Senator McCaskill reveals Obama’s ‘shortcomings’

In a frank chat with former Obama political guru David Axelrod, Sen. Claire McCaskill offered a candid assessment of the President’s ability to empathize with lawmakers on Capitol Hill.

“He is my friend and I am loyal to him,” the Missouri Democrat said of President Barack Obama, “but one of the President’s shortcomings is that sometimes he sees the world through his eyes and doesn’t do, I think, enough work on being empathetic about how other people view things.”

Axelrod, a journalist before entering politics and now host of “The Axe Files” podcast, told McCaskill the story of a contentious meeting between Obama and the Democratic caucus during the tense negotiations over passage of the Affordable Care Act.

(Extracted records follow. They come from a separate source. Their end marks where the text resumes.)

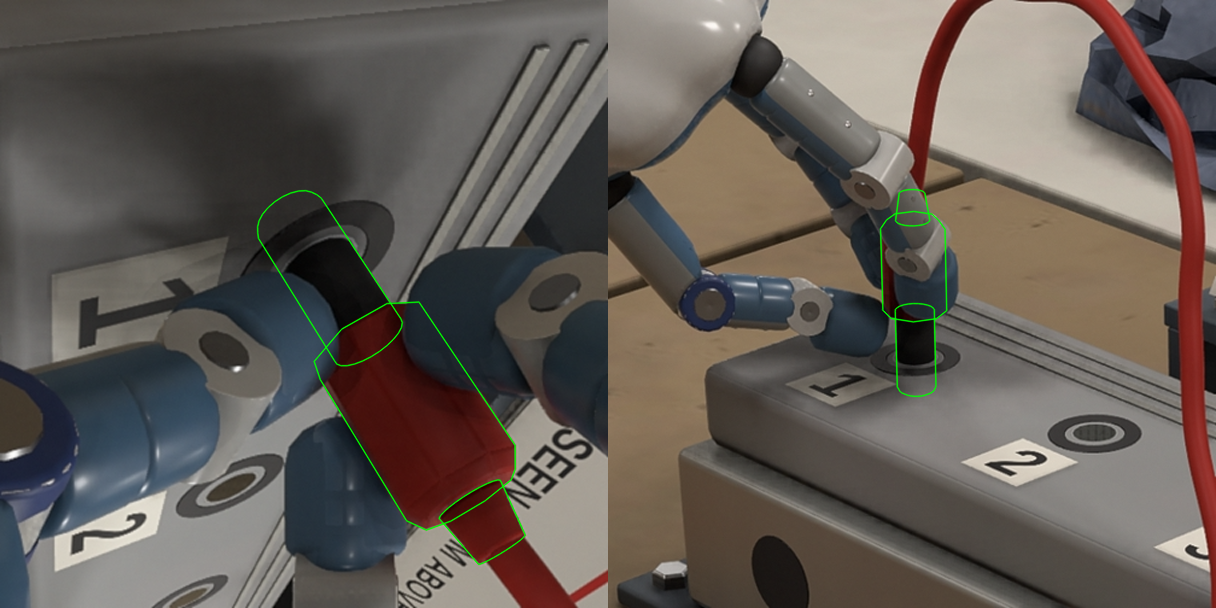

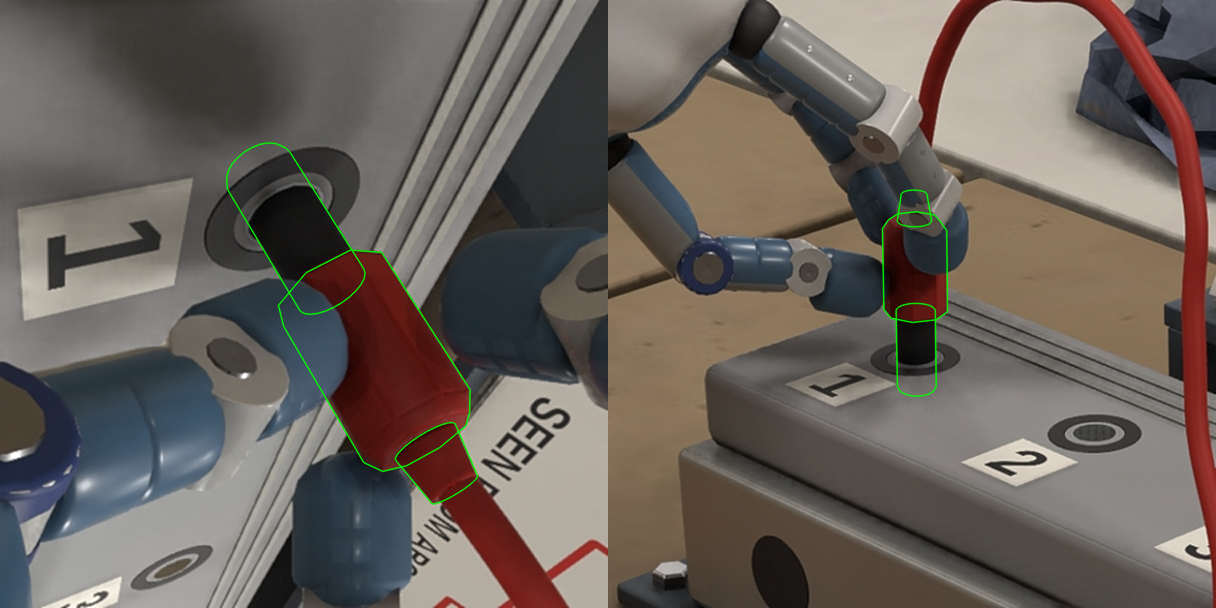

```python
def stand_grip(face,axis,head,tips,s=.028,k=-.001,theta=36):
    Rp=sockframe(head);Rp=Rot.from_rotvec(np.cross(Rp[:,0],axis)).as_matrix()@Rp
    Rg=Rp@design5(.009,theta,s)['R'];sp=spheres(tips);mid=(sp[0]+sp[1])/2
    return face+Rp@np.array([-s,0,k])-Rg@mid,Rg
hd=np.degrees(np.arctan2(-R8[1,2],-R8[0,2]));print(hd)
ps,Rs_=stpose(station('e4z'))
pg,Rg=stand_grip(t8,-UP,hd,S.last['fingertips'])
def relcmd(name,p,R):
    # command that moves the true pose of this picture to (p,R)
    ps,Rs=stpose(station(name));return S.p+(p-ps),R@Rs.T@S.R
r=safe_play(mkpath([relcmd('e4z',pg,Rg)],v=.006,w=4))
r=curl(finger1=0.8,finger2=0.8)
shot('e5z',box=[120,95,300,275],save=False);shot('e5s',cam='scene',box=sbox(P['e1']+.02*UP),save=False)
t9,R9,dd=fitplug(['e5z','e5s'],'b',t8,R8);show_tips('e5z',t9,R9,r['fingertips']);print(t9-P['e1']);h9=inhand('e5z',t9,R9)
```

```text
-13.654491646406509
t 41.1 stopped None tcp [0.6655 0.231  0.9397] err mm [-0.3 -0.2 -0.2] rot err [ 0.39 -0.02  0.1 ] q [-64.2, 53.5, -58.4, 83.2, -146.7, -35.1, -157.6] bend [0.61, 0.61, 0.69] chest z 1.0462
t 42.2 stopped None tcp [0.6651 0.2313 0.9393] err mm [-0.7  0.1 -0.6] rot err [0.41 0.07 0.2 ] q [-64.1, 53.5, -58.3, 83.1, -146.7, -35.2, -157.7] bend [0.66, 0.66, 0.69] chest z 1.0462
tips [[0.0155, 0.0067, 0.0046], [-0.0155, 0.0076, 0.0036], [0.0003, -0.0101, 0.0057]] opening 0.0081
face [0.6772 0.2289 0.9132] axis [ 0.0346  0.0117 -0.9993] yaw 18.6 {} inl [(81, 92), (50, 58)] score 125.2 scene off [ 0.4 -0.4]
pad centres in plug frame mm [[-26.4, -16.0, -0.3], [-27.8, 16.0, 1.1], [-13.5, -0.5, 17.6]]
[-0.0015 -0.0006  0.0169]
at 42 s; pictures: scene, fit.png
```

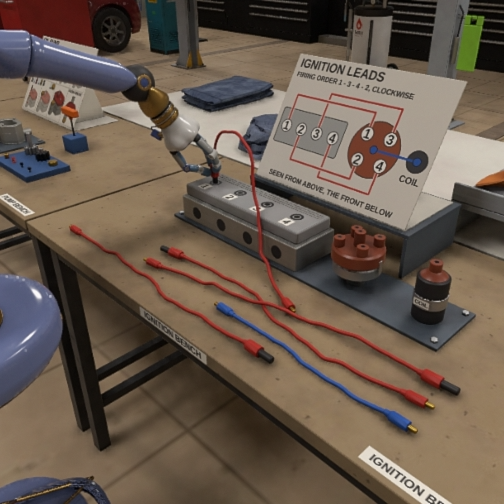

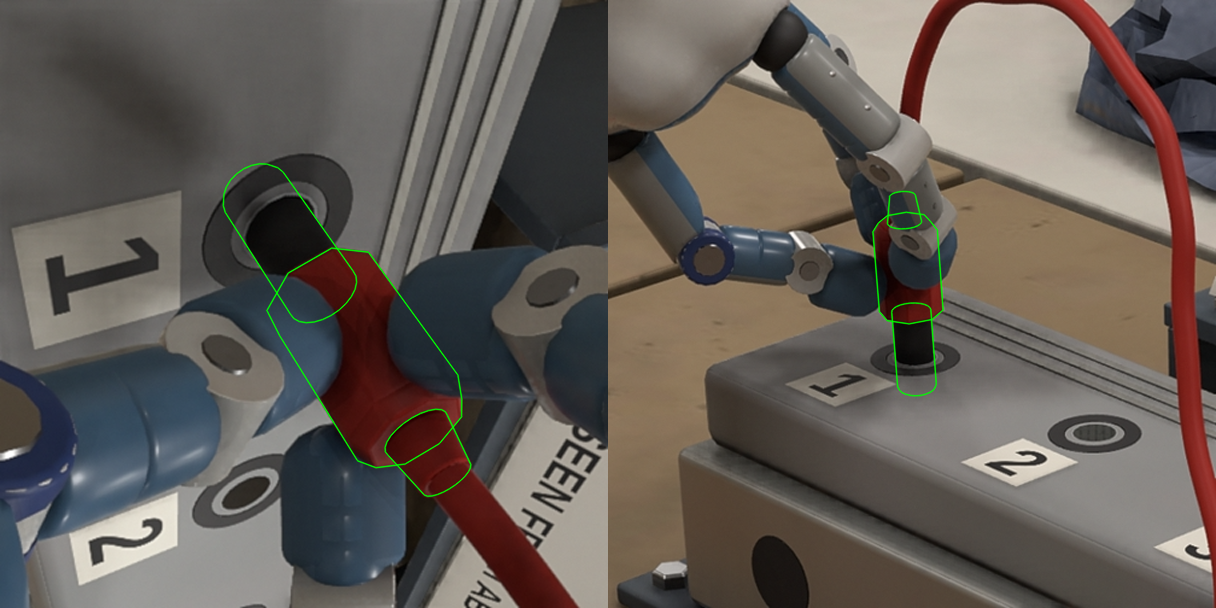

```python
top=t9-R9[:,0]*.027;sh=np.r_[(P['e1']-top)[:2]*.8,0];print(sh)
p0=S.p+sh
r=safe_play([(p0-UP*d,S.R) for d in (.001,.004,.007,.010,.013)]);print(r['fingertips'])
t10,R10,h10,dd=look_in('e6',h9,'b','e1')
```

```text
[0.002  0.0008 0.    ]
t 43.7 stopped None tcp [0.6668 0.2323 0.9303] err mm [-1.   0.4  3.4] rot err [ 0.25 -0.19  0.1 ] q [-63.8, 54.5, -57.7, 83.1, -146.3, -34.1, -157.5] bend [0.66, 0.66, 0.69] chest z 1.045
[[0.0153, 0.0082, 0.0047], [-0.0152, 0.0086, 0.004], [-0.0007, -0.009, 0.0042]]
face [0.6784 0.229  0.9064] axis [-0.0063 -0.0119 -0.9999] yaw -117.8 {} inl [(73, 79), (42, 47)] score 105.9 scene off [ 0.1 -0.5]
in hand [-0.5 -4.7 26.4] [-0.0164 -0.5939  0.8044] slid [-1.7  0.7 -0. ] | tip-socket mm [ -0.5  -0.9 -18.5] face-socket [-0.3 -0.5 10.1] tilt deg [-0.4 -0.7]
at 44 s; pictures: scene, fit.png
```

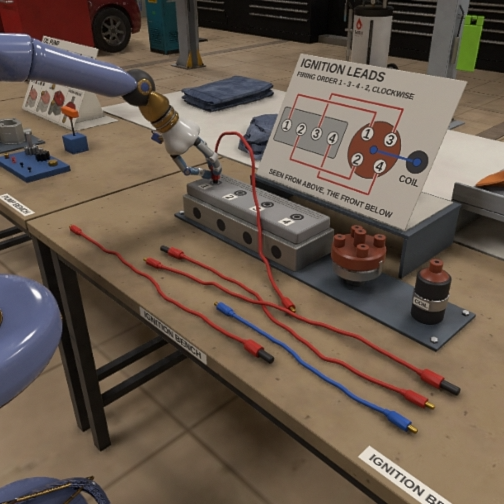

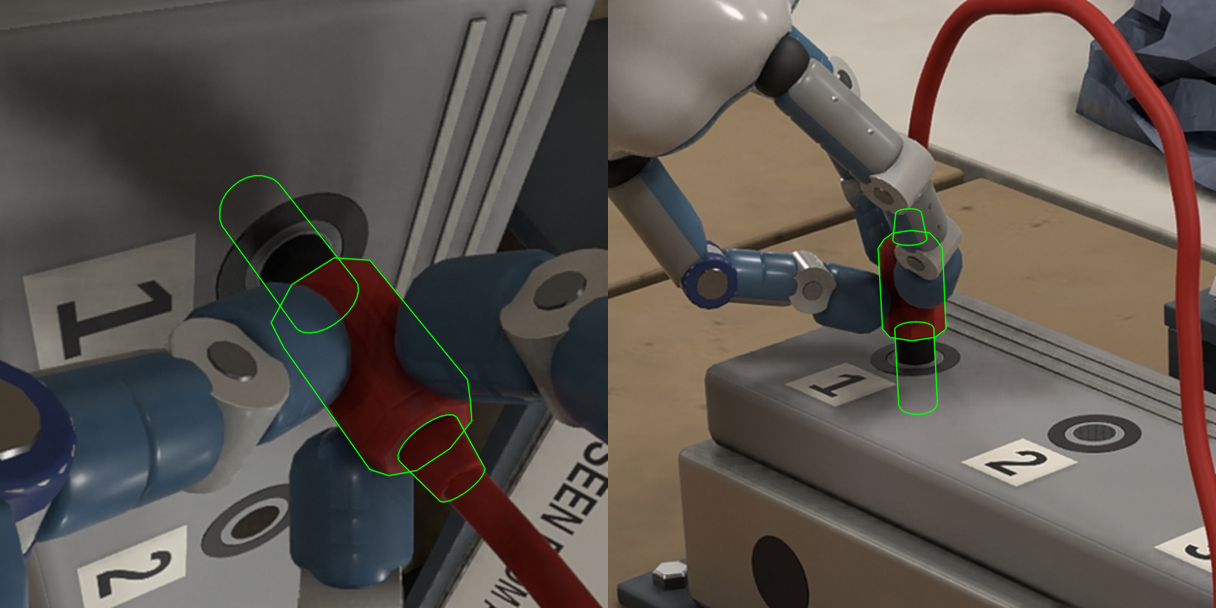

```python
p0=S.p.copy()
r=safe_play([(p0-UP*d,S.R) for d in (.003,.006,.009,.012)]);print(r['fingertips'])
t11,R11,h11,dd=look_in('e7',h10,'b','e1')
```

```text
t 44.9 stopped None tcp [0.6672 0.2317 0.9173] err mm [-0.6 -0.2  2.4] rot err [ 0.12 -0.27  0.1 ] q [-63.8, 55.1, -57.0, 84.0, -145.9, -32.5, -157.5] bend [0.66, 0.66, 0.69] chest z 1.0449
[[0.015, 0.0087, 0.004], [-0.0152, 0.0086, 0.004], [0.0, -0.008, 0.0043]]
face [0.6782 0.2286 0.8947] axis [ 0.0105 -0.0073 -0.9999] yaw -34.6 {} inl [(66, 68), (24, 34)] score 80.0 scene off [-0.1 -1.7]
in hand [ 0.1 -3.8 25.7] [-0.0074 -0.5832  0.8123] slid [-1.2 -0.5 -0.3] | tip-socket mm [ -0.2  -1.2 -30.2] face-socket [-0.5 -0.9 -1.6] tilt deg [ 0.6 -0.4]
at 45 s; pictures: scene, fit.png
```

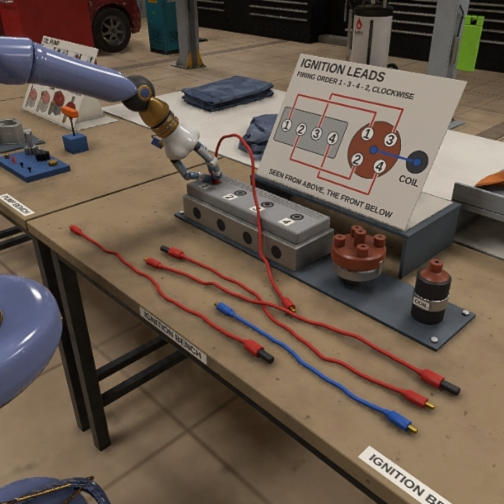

After the powwow, Axelrod recalled Obama asking him what everyone in the room had been “so scared of.”

“‘Well, I think they may be scared of losing their jobs,'” Axelrod told the President.

“I had the same conversation with him,” McCaskill said on the podcast. “I called him and I said, ‘Listen, you know this could cost you re-elect.’ He said, ‘Well, it’s worth it to me on healthcare.’ And I said, ‘Okay, good for you, I’m there.”

McCaskill also offered her take on Hillary Clinton.

“She still is who she is,” McCaskill said. “She’s not comfortable opening up. She still has some defensive crouches because she’s gone through a life of being attacked and expects to be attacked. Sometimes it’s hard to be on offense when you think you have to be on defense.”

As for the Republicans vying for a likely head-to-head fight with Clinton in the general election, McCaskill offered some mixed reviews.

“I hate to speak ill of my colleagues,” McCaskill said, complimenting Florida Sen. Marco Rubio’s smarts and work on a since-abandoned bipartisan immigration reform bill — one he would later renounce after it fell apart.

“I watched him find that sweet spot of compromise on the immigration reform,” she recalled, “but then he broke down like a cheap shotgun the minute the right started chewing on his rear end. He [was] like, ‘What? Me? Immigration reform? Wasn’t me.'”

As for Texas Sen. Ted Cruz, described by Axelrod as “a unifying figure” in Washington because “everybody seems to dislike him,” McCaskill suggested it was all part of the election-season game.

“I think he wants to be seen as — he needs to be an outsider this year,” she said, “so the way to be an outsider is to be a jerk to everybody in Washington.”